I am a lesbian in a long-term relationship with a woman who was sexually abused by her stepfather from an early age (5-15). She is getting therapy, but it is still in the early stages and not yet focused on her abuse. I love her dearly and have tried to be supportive in so many ways, but lately I’ve been having problems coming to terms with her boundary issues. She flirts a lot, and this is not a problem—except she doesn't seem to have an internal compass for knowing when she has gone too far. I have discovered some of her online conversations and found them to be very hurtful, as she says things I consider to be highly inappropriate (including things of a personal and sexual nature). And she has been keeping the nature of her “relationship” with this person secret, even though it is supposed to be innocent. She explained this as not wanting me to get upset and jealous, and tried to find ways to make it acceptable. When I try to talk to her about this, she denies that it is serious and gets so angry it causes a relationship meltdown. She blames the other person for initiating it and says she didn't mean anything by what she said. She has trouble talking about things anyway, but I try to understand that this is who she is. It is not the only thing she oversteps boundaries with, and I realize that survivors of childhood sexual abuse have problems with this, but I am at a loss as to what the best way to handle this is. My questions are: Do I try to get her to admit it and apologize? Not working. Do I ignore it and let it continue? I go into complete meltdown and distrust. She says she loves me and has tried to make amends in other ways by paying me more attention, etc., and has grudgingly admitted that maybe she was wrong. But how do I trust again? Will she ever understand? - Unheard
Thank you so much for writing to GoodTherapy.org about this important and painful relationship issue. I appreciate your courage, your ability to reach out, and your clear and elegant portrayal of the consequences of child abuse.

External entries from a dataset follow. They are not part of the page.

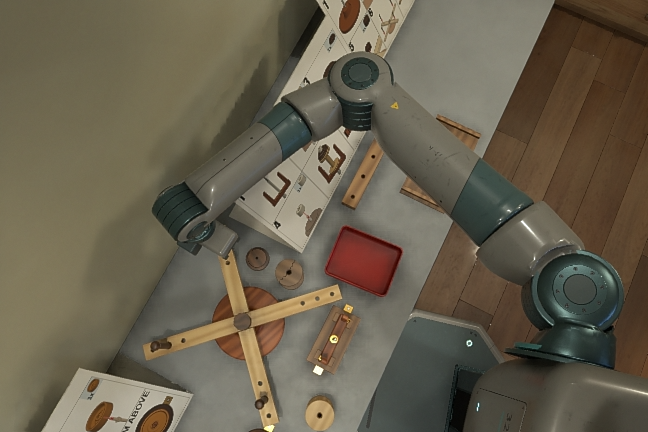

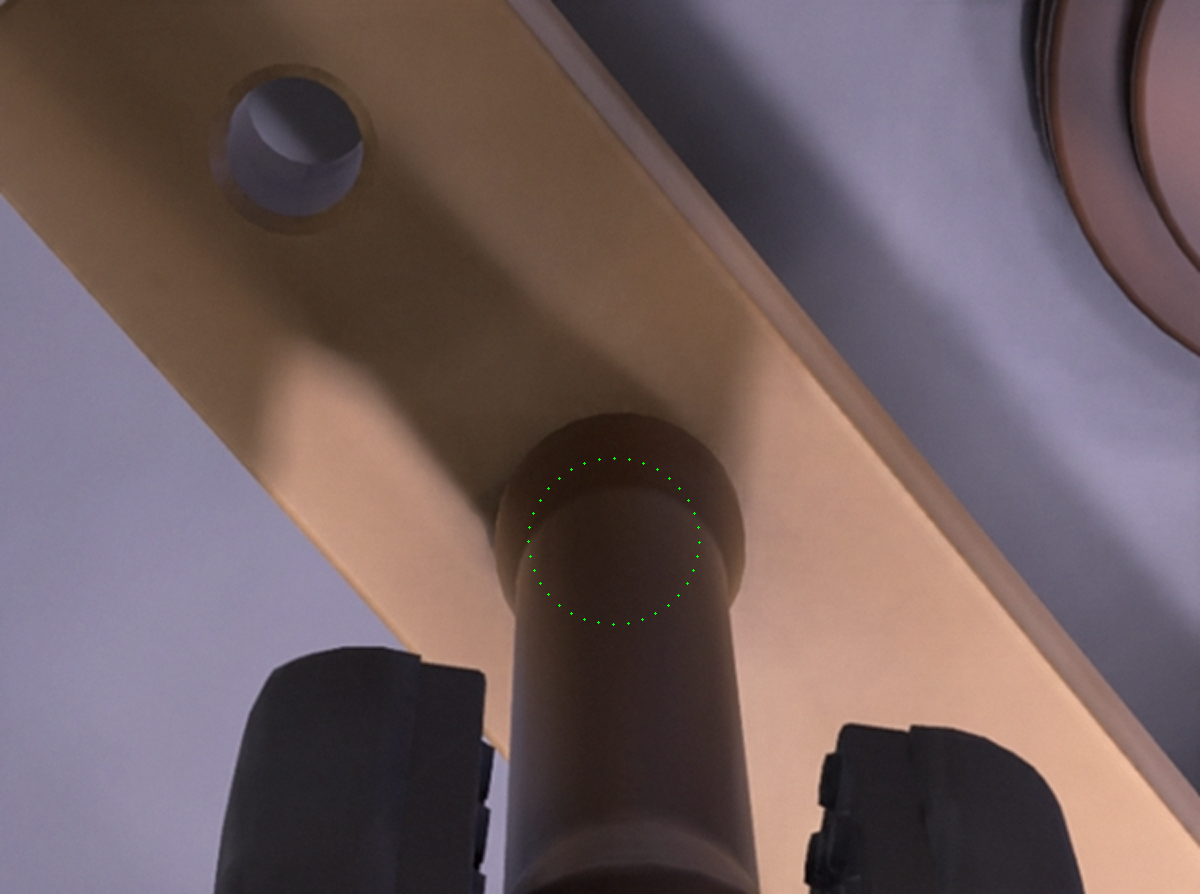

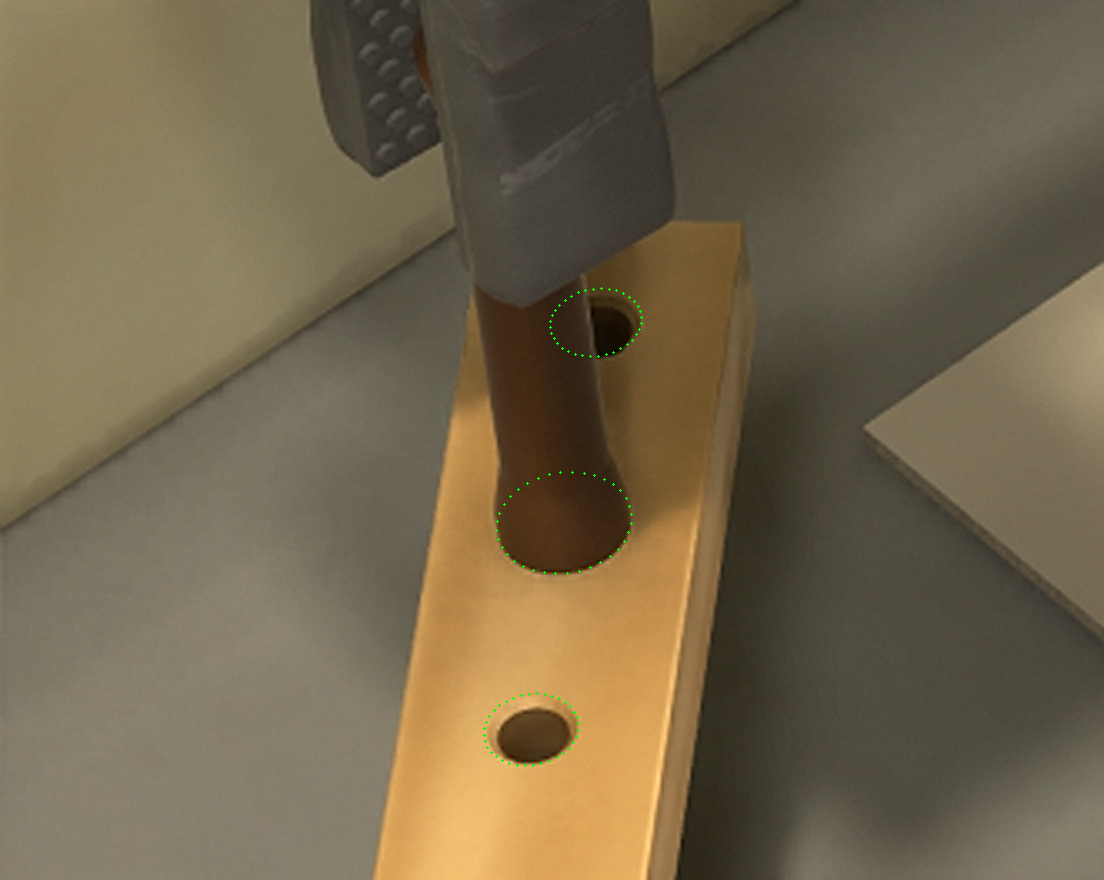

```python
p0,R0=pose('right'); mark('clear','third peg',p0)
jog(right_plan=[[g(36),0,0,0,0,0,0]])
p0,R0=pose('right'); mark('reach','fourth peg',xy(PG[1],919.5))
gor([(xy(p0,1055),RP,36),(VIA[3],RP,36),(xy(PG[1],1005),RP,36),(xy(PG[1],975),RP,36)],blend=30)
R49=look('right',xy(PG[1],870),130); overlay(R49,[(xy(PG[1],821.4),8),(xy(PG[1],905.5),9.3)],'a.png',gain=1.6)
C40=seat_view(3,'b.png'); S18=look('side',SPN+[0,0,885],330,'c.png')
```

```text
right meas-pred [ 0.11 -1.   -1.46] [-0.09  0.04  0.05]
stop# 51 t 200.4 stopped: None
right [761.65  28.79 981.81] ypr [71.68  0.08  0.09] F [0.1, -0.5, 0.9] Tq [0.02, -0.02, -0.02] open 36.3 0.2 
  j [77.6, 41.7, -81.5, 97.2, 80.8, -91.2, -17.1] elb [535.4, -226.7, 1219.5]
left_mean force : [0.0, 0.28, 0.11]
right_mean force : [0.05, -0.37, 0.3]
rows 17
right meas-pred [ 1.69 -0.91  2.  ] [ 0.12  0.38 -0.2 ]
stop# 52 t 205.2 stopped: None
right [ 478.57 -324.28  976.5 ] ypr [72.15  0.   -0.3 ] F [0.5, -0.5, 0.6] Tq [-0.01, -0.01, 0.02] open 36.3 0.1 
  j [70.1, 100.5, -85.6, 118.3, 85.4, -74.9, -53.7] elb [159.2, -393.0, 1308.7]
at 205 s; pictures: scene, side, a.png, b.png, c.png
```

You write that your partner was sexually abused for 10 years, from ages 5 to 15—I cannot imagine a more destructive atmosphere in which to grow up, unprotected and used by others, left to deal with the unthinkable all alone. I imagine that she must be suffused with feelings of shame, rage, and confusion. How lucky she is to have found you.
I am pleased that she is in treatment; this is a heroic step which not everyone is able to take, and perhaps your encouragement has helped her make it. As you say, treatment takes time, especially in an issue as difficult as this, a long-lasting experience of abuse and betrayal by the very people who were supposed to be most caring—her mother and her stepfather. I include her mother because I don’t imagine it possible that her mother did not at least suspect what was going on. Your partner was raised by people with deep emotional problems, who had no internal compass, sense of ethics, or the ability to perceive and respect boundaries.

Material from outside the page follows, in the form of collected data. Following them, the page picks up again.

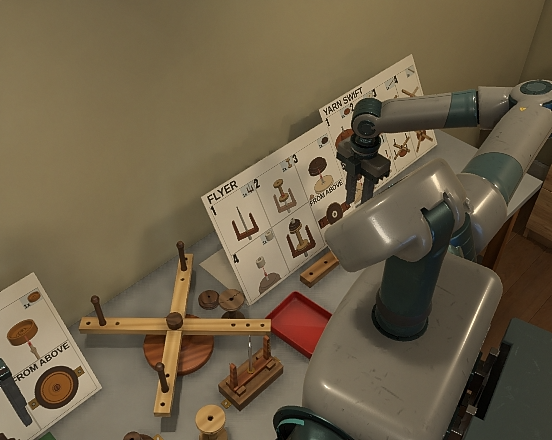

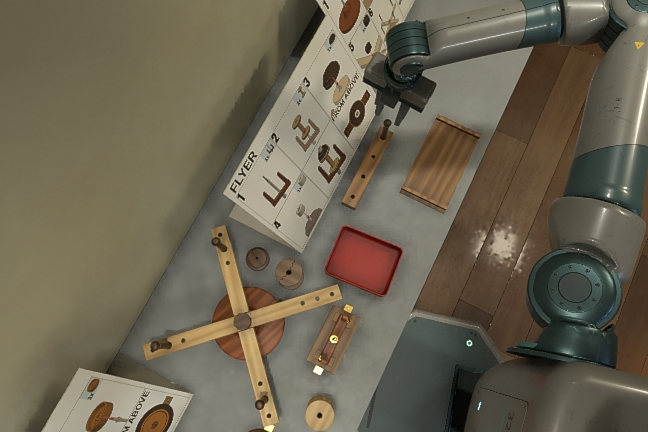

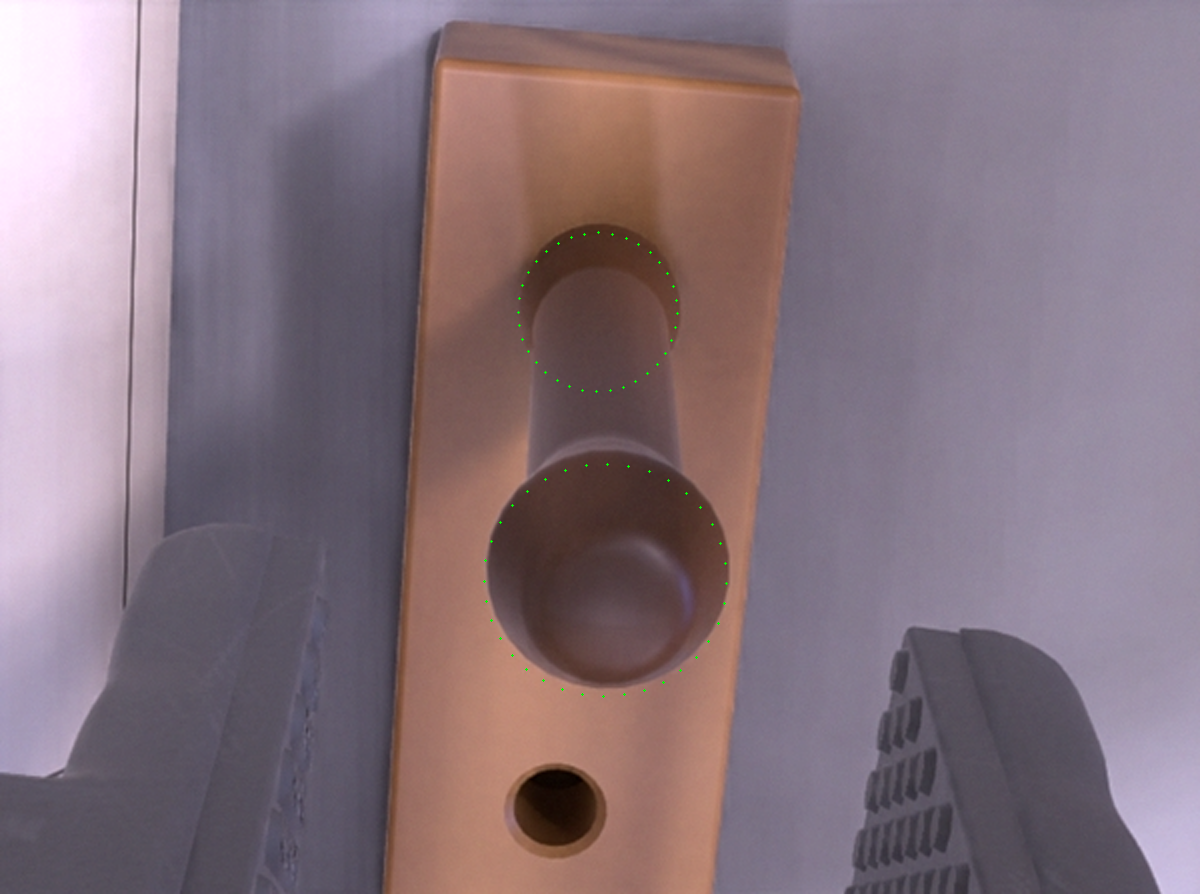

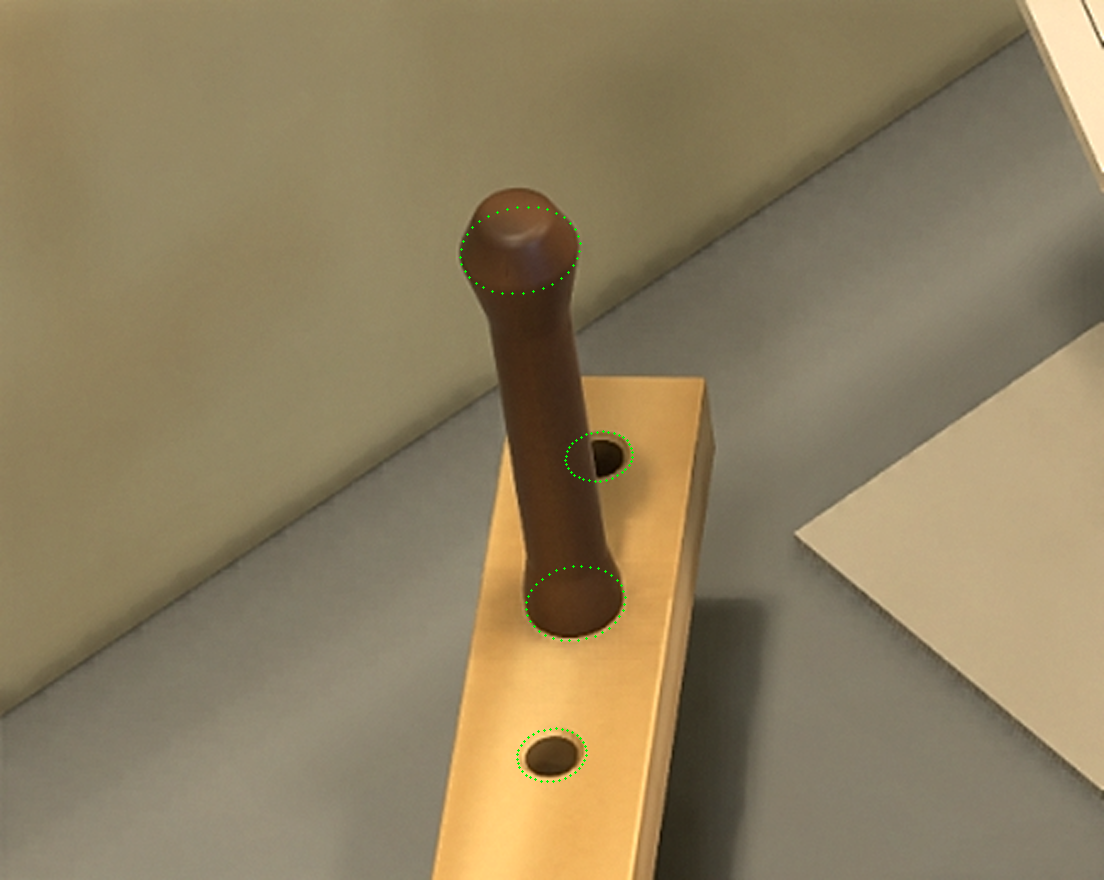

Now she has finally found a caring, kind and respectful person—you—and you feel betrayed, too, as she breaks the boundaries of your relationship by acting in ways that imply she may be unfaithful. Now your boundaries are being trampled.
You mention that you became aware of her relationship with another person by discovering her online conversations. I suppose you felt suspicious, wondered what was going on, and went on the lookout to find the truth. Perhaps this extended to examining her private communications—a last resort, and one that probably should not have been taken.

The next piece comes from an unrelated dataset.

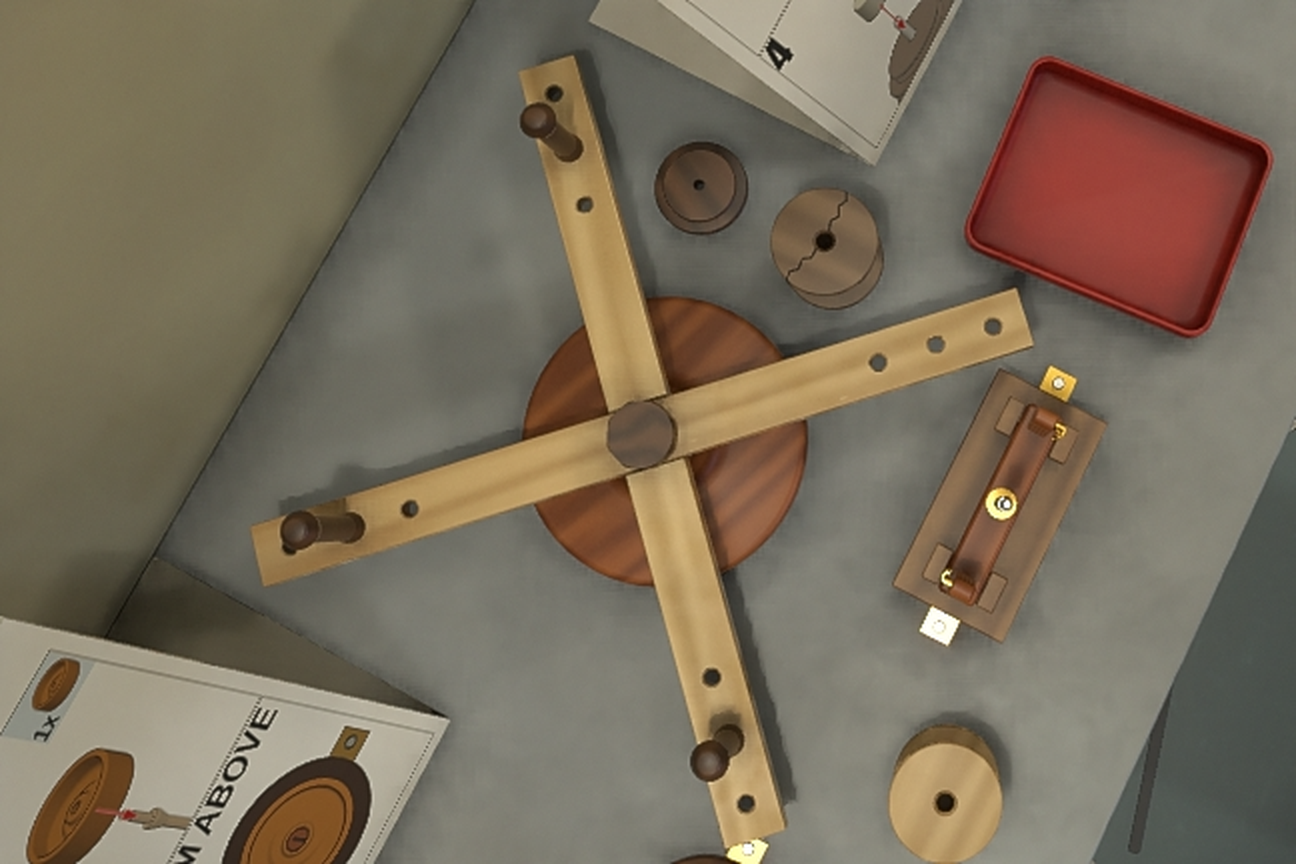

Your suspicions about her infidelity are painful; you want to be reassured that she is faithful, and that she will be faithful. I know that when people grow up in abusive sexual relationships they tend to sexualize everything, since they were sexualized themselves. It’s painful to live in a world where sex rules, as she did when she was little, and sadly where you both find yourselves now.
Your position is very difficult. Your partner won’t apologize. She won’t admit that she is causing you pain, and you can’t make her stop, almost like living with an addict. You cannot control her behavior. The only thing you can do is understand where she is coming from and where you are coming from, too. It may take a very long time until she is able to have the kind of relationship with you that you want.
Confrontation doesn’t work, ignoring the situation doesn’t work, asking her to be faithful doesn’t work—you’ve tried everything. Is it possible to live openly together, each recognizing the life of the other with compassion and without trying to control the other? You each have to ask yourselves what it is that makes this relationship desirable, and if it is worth continuing. If so, can you both live with uncertainty, infidelity, or the appearance of infidelity?
The best way to find the answers to such difficult questions is couples therapy.
Good luck and warm wishes to you both.